DNA samples were obtained from whole blood and stored in our blood repository. The following six common single-nucleotide polymorphisms (SNPs) associated with AMD were evaluated: (1) complement factor H (
CFH)
Y402H (rs1061170) in exon 9 of the
CFH gene on 1q31, with change 1277T>C, resulting in a substitution of histidine for tyrosine at codon 402 of the
CFH protein; (2)
CFH rs1410996 which is an independently associated SNP variant within intron 14 of
CFH; (3)
LOC387715 A69S (rs10490924 in the LOC387715/HTRA1 region of chromosome 10), a nonsynonymous coding SNP variant in exon 1 of
LOC387715, resulting in a substitution of the amino acid serine for alanine at codon 69; (4) complement factor 2 or
C2 E318D (rs9332739), the nonsynonymous coding SNP variant in exon 7 of
C2 resulting in the amino acid glutamic acid changing to aspartic acid at codon 318; (5) complement factor B or
CFB R32Q (rs641153), the nonsynonymous coding SNP variant in exon 2 of
CFB resulting in the amino acid glutamine changing to arginine at codon 32, (6) complement factor 3 or
C3 R102G (rs2230199), the nonsynonymous coding SNP variant in exon 3 of
C3 resulting in the amino acid glycine to arginine at codon 102. For the genetic variant on chromosome 10,
LOC387715A69S (
ARMS2), it remains uncertain whether the gene
HTRA1 adjacent to it may in fact be the AMD susceptibility gene on 10q26
9 10 11 ; but the relevant SNPs in these two genes have been reported to be nearly perfectly correlated.
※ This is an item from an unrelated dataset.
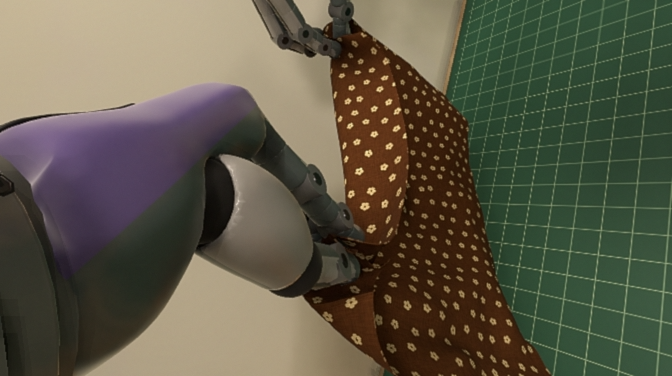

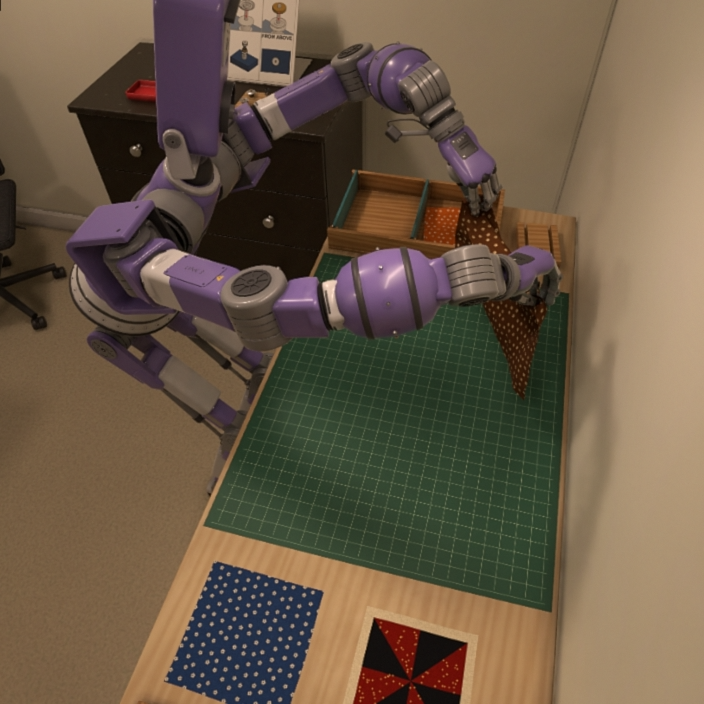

Thus, although the other SNP is a promising candidate variant, rs10490924 can be considered a surrogate for the causal variant that resides in this region. For the
C2/CFB genes, there are two independent associations to the
C2/CFB locus, but because of linkage disequilibrium we do not know which of the two genes or both are functionally affected. Genotyping was performed with primer mass extension and MALDI-TOF MS analysis on a gene-analysis system (MassEXTEND; Sequenom, San Diego, CA) at the Broad Institute Center for Genotyping and Analysis (Cambridge, MA).